Orgren feels the 10,023-sq.-ft. home is ideally suited for a successful, Baby Boomer-type clientele.
“The home is really built for someone who is approaching retirement, or at the age where they have an elderly parent living with them, or are anticipating being physically limited themselves,” explains Orgren.
Stylistically speaking, the home combines Spanish, British and Dutch colonial detailing and takes advantage of a sprawling, lakefront view, he points out.
“We wanted it to have a lighter flavor. We didn’t want it to be the typical Mediterranean house that you see [in Florida],” adds Donald Saxon, president of Saxon-Clark Furniture.
Introduced in concert with the National Association of Home Builder’s (NAHB) recent International Builder’s Show (IBS) in Orlando, FL, the NAH features concepts, materials, designs and construction techniques that are meant to be replicated – in whole or in part – in housing built in any location or in any price range.
Indeed, among the features of the home are outdoor kitchens, two fireplaces, a HEPA indoor air filtration system and an elevator to make the home 100% wheelchair accessible.
“We felt we needed to put in some exclusive amenities in the home – both in the kitchen and the bath – as well as the summer kitchen areas,” elaborates Alex Hannigan, president of Orlando, FL-based Hannigan Homes, Inc., citing product from GE, Kohler Co. and Canac Cabinets, a Kohler Co.
Companies that also supplied products for the NAH include ClosetMaid, DalTile Corp., Formica Corp., Whirlpool Corp. and Progress Lighting, among a host of others.
Inspired by its surroundings, WCI created a long, shallow design, which is considered by the design team to be one of the home’s most unique traits.
But using the surrounding area posed an interesting design challenge, says Hannigan.
“There was an environmental swail behind the home, and I couldn’t put a screen enclosure on the back, so we had to put a fence around [it] for safety,” explains Hannigan. “We also included gas lights on the tops of the columns [of the fence]. It became an architectural embellishment and looked terrific.”
“We’re proud to have built a home that mixes cutting-edge design with environmental sensibility,” he adds. This year’s NAH, which pulls double duty as a showhouse and a “for sale” property, was sponsored by Washington, D.C.-based The National Council of the Housing Industry – The Supplier 100, and Builder magazine.
One of the key elements to the home – which is dubbed “Lake Burden at the Lakes of Windemere” – is its eco-friendly, or “green,” design, says Orgren.
“Since the home is only one room deep, it offers a lot of cross ventilation and daylight,” he notes.

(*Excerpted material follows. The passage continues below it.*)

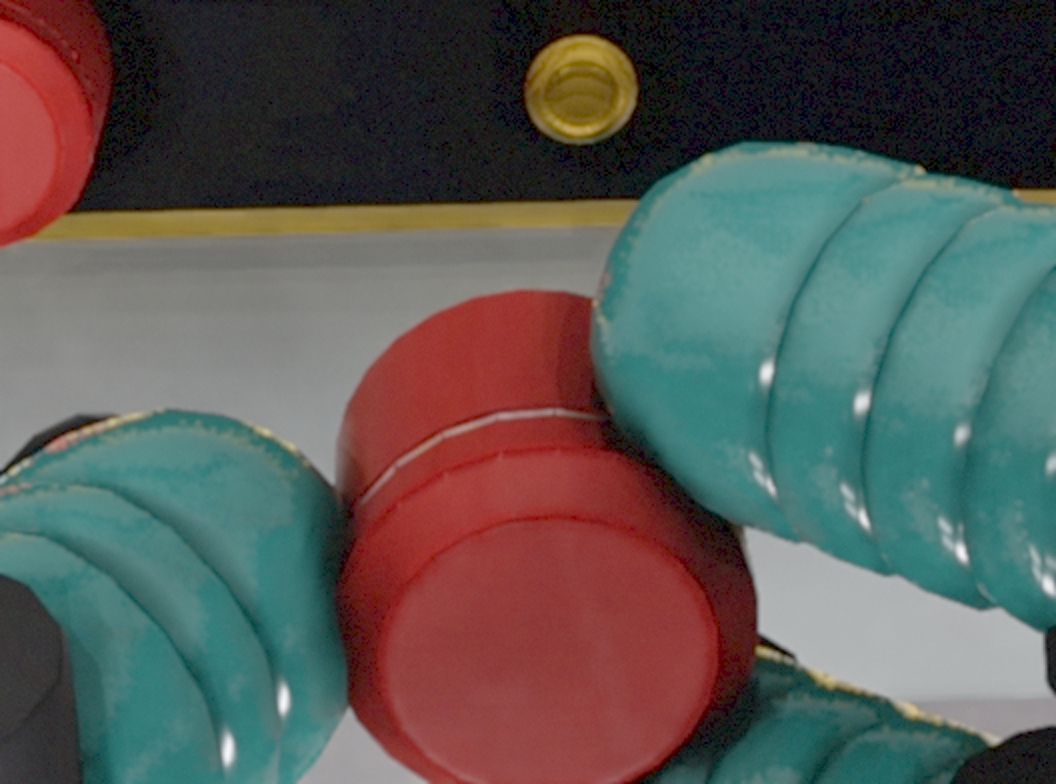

Hannigan adds: “The home really offers three main benefits: energy and water conservation, environmental sensitivity and a healthy environment. One truly begets the other, and it was seamless.”
According to the NAHB, some of the green measures taken for the NAH include conditioning by four high-efficiency heat pumps, and zone control used to maintain ideal temperatures throughout the home’s six zones. In addition, three tankless, propane-fired water heaters serve the home and help to minimize piping and reduce stand-by loss.